Getting Your Pre-Teen Excited About Math

excited kids mathThey roll their eyes, they ignore you, they have an attitude. They are 12 going on 17 and getting them excited about anything that doesn’t involve video games, taking selfies or watching their favorite show can be like pulling teeth. But getting your almost teenagers excited about math is possible, and here are some great tips and links to light a spark in their eyes and foster a positive attitude about math:

 

  • Use real world problems (that your kids care about!)- Many parents, teachers and tutors make the mistake of using real world examples that kids just can’t relate to.

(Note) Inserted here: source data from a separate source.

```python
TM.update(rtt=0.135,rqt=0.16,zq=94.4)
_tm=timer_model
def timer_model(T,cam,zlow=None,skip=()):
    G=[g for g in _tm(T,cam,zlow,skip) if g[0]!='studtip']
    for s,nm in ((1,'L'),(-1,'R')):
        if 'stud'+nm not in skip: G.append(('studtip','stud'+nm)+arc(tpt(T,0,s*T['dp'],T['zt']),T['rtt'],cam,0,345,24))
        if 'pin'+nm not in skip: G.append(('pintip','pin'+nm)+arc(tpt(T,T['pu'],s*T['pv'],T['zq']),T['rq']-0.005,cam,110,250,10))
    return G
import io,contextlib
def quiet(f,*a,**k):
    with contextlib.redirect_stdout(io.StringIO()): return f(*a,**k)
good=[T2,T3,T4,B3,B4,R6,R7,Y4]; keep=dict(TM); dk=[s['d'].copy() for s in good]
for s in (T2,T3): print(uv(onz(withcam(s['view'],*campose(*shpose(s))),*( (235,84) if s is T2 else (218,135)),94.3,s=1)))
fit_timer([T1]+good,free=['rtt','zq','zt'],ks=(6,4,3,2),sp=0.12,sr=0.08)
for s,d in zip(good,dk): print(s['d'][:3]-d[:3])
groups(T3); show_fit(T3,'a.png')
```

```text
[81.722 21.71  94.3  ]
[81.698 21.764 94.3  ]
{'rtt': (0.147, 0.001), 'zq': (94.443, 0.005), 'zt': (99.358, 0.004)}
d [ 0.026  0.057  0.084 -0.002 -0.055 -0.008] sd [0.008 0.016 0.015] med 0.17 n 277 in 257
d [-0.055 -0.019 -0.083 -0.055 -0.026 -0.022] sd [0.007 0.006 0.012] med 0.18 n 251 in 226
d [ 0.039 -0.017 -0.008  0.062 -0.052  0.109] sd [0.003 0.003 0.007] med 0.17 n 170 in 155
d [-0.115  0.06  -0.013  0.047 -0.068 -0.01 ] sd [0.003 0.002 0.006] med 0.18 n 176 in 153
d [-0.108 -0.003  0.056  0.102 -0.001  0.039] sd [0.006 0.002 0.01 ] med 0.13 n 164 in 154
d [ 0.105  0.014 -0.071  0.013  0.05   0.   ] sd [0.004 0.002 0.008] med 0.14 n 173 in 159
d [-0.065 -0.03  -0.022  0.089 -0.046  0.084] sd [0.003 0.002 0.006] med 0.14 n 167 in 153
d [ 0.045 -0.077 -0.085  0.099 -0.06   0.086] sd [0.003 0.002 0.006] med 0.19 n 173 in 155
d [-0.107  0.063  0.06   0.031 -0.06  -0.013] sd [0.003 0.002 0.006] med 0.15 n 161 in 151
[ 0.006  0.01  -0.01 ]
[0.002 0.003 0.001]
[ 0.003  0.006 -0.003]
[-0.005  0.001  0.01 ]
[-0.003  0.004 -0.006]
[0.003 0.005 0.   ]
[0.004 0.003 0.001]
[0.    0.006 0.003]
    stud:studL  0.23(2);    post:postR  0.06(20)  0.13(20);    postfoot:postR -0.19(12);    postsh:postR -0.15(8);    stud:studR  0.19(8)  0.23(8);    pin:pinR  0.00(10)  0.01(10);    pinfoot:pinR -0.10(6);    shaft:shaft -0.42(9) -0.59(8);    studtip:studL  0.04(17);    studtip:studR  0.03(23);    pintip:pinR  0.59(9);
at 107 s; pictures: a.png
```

Sure, finding out how much interest their retirement fund will make for them over the course of 50 years is a real world situation, but pre-teens don’t care about that. Instead, try challenging your child/students with examples that mean something to them. For example, Kimbra has asked your teen to dance in her latest music video. If your teen is offered $42,000 to dance in a 5-minute video, how much will he be paid per minute of video?

 

  • Join a math club- Wait, wait, wait. We know this sounds sort of nerdy and you may be thinking, “my teen wouldn’t be caught dead as a member of a math club!” But math clubs aren’t always what you see on TV. Many schools offer after school clubs that specialize is making math fun and cool. Instead of sitting around talking about thermos (yawn!) they do experiments, build models, and take field trips to use math in the real world.

 

  • YouTube- teens spend a lot of time on the Internet; why not encourage them to find interesting math videos on YouTube? Videos like this show your child/student how doodling can be mathematical, and videos like this show how math is used in the game of pool. Future film directors will love videos like this that show them how directors use math to make breathtaking movie scenes. If they’re going to be browsing the web anyway, why not use that time to expose them to all of the ways math can be fun and amazing?

 

  • Read About It- Some students argue that they’re “Language Arts” people, they aren’t “math” people. And for those students, we have math books. No, they aren’t going to sit down and read a math textbook. Books like Math Girls and The Number Devil allow book worms to dive deep into a great book about numbers, math and exposes them to math in a way that makes sense to them.

 

  • Take a Field Trip- when the weather is hot, take your child to Wet’ N Wild to experience a day of splashing, playing and math! Point out the physics, speed, velocity and other mathematical aspects that come into play at a water park! Visit a theme park and create real world problems based on roller coasters, wait times, admission prices, etc. We don’t know any kid who would roll their eyes at the opportunity to spend the day at a theme park!

 

Preteens are in a very moldable and important stage, and setting the tone for a positive attitude in math is essential for their success in higher-level math classes. Counting on their fingers and singing silly math songs is no longer going to cut it, and finding ways to incorporate math into things that matter to them will make all the difference in the world.